A customer that had recently purchased a 1959 GMC Truck, running, came to us wanting to update things a bit, modernize but keep it a hot rod — or a sleeper…

1959 GMC Before and After Undergoing a B-Body Chassis Swap
1959 GMC Before and After Undergoing a B-Body Chassis Swap

Project: 1959 GMC Truck / B-Body Swap and Cut to Short-bed

After talking to the customer about how he hoped to drive and use the truck, it was immediately clear that a late-model chassis swap was the best option for this build. The customer’s father-in-law happened to have on-hand a prime example of a perfect donor car: on-hand, low miles, and our favorite platform for swaps — perfect. Lets tear apart the 1995 Chevrolet Caprice Classic donor car…

Chassis and Drive-Train Donor: 1995 Chevrolet Caprice Classic

The Chassis / Body Swap in 60 Seconds

Watch the full Caprice Classic tear down, body swap, and GMC truck cab plant in this 60 second time-lapse video:

A lot of folks will tell you that chassis / Body Swap won’t work because the frame rail are too wide. Wrong. They are perfect. The cab steps make the cab too narrow. And therein lies the solution: 

To get the cab to fit around the wide B-body frame rails, cut the cab steps out from both sides as shown below (you are cutting the solid yellow lines). 

Once both sides are cut, take the passenger side cut out to the driver side, flip it so that it fits into the cutout in the convex orientation instead of its original concave orientation from the other side, and weld it into place, as shown below (we are looking for better photos of this step), thereby widening the cab by the cutout depth on both sides.

With the cab planted, the full, uncut harness (some segments have been eliminated; rear-doors, for example) is applied and anchored to the chassis…

We use the harness in full – end connectors are harvested during the tear down of the donor and used to install the harness back into the vehicle in the same plug-in fashion it came from the factory with.
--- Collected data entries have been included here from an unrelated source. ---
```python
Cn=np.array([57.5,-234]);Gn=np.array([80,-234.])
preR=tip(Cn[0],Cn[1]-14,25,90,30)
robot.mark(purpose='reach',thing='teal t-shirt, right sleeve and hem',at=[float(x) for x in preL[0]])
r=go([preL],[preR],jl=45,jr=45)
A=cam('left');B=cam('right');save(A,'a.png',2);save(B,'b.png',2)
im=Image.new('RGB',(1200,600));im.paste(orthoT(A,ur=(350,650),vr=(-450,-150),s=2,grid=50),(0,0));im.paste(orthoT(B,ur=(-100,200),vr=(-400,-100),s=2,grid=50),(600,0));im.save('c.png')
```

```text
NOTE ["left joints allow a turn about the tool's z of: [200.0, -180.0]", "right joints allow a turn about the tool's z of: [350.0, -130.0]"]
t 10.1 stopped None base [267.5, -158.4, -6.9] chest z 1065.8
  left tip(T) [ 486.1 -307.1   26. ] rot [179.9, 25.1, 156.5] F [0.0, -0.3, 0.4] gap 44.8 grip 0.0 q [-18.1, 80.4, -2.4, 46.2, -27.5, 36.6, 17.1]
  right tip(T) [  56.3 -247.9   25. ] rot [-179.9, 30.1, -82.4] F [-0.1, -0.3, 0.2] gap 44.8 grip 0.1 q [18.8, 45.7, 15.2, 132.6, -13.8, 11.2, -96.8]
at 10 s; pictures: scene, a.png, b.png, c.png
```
This also means that all systems are a go once things are reassembled.

The compass and map light in the rear-view mirror work, the stereo is wiring with the b-body harness, all of the aftermarket under dash A/C was wired int the original harness, making for not only a full featured vehicle, but one that is solid for a wiring point of view.

There are several tabs and lips that need to be shaved off for the cab to lay down cleanly. We used the original b-body body mount holes and holes in the cab to match, and mounted the cab with two stacked hockey pucks between.

Next to cut the fleetside bed down to short-bed length and put the wheel wells where we want them. 

Because of the fleetside bed, we opted to do all the wheel well movement below the line to prevent too much welding on the upper bed-side.

With the bed welded back together, body-worked and fade painted to match, we chose to blow the exhaust right out the side of the truck and let the Cherry Bomb exhaust sing to the world…

With the harness and computer tucked neatly and secured under the dash, the rest of the vitals can be installed…

…including the gauge cluster from the donor car. The headlight switch from the donor was used, and the twilight sentinel sensor placed so auto-on and off headlights function. 

The ’59 GMC Fleetside Burnin’ Out…

The Final Truck

The customer added some personalized paint, wheels, and interior touches…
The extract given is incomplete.